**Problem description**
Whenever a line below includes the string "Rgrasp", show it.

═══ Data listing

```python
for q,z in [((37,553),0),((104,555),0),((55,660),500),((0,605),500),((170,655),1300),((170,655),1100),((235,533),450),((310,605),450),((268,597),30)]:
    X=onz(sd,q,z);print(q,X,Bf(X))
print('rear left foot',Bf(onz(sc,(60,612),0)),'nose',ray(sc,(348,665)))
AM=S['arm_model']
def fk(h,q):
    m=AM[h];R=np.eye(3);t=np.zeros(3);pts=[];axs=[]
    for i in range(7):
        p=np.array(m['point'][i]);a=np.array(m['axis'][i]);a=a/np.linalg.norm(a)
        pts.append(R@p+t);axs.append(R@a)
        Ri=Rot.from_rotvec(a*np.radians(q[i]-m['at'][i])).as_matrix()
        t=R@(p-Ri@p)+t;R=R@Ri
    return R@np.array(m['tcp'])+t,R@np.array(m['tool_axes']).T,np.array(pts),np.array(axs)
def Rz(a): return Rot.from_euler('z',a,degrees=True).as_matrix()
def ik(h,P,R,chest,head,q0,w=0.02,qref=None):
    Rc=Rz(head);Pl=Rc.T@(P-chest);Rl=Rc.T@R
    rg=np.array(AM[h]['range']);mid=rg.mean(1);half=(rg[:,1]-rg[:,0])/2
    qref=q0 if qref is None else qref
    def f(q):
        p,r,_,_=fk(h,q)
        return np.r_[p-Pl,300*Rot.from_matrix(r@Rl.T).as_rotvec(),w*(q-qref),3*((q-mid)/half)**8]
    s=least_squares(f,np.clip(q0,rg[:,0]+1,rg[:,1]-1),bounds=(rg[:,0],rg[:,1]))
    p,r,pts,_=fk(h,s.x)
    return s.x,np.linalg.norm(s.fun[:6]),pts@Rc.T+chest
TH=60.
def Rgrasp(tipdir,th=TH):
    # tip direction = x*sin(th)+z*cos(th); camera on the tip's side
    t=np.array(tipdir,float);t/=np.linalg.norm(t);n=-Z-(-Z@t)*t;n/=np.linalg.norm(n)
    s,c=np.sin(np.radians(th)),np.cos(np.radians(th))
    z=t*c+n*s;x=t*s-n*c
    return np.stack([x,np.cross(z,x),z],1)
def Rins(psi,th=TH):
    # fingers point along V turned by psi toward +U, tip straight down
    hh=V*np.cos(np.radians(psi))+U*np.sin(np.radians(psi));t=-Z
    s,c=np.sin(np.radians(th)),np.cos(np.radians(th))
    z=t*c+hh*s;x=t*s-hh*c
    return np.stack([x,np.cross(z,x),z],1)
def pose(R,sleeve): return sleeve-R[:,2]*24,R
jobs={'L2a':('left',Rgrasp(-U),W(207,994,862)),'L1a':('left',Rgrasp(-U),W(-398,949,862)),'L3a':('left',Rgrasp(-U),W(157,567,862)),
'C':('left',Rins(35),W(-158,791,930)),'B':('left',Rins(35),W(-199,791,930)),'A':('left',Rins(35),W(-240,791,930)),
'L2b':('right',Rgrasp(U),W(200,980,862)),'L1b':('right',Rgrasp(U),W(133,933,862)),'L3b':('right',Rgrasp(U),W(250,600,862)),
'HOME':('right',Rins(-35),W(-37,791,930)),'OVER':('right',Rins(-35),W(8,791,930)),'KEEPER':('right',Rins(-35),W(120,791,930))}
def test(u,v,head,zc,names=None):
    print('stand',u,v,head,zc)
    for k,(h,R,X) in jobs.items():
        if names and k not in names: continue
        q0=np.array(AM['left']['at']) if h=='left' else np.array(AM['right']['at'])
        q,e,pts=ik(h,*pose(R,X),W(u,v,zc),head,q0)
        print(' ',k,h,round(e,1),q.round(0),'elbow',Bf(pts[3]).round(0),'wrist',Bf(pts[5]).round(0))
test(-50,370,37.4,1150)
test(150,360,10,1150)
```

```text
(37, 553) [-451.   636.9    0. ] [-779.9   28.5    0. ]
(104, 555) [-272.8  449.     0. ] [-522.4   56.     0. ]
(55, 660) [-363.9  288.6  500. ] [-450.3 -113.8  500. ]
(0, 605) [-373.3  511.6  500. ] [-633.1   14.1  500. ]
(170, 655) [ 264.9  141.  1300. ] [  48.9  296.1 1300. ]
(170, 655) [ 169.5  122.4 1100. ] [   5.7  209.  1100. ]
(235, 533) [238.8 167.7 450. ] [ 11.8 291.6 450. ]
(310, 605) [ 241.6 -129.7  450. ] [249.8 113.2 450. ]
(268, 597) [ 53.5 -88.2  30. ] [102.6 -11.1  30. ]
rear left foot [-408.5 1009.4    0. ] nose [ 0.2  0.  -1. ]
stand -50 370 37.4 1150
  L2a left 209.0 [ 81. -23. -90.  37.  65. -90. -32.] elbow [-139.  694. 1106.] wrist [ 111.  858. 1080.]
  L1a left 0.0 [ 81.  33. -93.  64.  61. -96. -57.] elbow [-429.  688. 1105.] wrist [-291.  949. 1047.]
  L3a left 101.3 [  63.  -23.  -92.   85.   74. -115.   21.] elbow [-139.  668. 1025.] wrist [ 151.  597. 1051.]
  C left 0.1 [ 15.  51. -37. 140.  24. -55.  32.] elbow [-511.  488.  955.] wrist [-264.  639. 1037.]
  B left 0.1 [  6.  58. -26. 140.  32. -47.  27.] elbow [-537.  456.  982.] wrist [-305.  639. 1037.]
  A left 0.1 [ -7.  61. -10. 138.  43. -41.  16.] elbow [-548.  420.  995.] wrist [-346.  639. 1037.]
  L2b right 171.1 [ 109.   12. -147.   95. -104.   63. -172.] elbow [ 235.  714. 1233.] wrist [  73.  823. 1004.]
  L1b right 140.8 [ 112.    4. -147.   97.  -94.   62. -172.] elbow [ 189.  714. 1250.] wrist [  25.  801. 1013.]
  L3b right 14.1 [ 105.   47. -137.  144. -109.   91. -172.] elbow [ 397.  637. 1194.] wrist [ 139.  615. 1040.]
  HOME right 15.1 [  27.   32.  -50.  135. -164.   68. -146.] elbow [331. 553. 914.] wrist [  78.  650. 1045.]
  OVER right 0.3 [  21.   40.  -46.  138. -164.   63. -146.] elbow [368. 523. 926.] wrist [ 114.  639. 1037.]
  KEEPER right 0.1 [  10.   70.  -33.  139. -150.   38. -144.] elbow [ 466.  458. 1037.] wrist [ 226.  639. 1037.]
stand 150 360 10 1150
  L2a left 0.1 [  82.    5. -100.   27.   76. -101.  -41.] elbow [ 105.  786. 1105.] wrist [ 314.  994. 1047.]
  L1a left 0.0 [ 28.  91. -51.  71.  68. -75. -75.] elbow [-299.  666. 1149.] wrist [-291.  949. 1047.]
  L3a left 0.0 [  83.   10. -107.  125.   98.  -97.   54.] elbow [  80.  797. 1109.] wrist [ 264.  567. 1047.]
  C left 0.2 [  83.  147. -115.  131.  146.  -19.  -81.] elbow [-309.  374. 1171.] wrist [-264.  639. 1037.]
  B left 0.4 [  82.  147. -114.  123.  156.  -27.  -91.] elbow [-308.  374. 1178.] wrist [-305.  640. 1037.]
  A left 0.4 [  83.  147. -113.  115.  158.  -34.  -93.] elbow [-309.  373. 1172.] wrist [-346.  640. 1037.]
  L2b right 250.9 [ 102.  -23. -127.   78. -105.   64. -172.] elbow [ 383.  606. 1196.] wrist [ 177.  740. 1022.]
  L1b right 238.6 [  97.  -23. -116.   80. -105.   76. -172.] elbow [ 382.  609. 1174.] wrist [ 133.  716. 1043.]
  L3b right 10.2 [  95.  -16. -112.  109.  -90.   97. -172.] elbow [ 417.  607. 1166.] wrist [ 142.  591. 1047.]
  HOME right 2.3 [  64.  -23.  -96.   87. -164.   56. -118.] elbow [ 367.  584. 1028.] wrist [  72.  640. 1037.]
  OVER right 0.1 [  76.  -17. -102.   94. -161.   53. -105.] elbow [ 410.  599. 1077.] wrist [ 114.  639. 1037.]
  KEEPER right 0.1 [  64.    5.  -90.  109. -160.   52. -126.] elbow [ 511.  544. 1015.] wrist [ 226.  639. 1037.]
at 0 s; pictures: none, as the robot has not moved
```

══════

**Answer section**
def Rgrasp(tipdir,th=TH):
jobs={'L2a':('left',Rgrasp(-U),W(207,994,862)),'L1a':('left',Rgrasp(-U),W(-398,949,862)),'L3a':('left',Rgrasp(-U),W(157,567,862)),
'L2b':('right',Rgrasp(U),W(200,980,862)),'L1b':('right',Rgrasp(U),W(133,933,862)),'L3b':('right',Rgrasp(U),W(250,600,862)),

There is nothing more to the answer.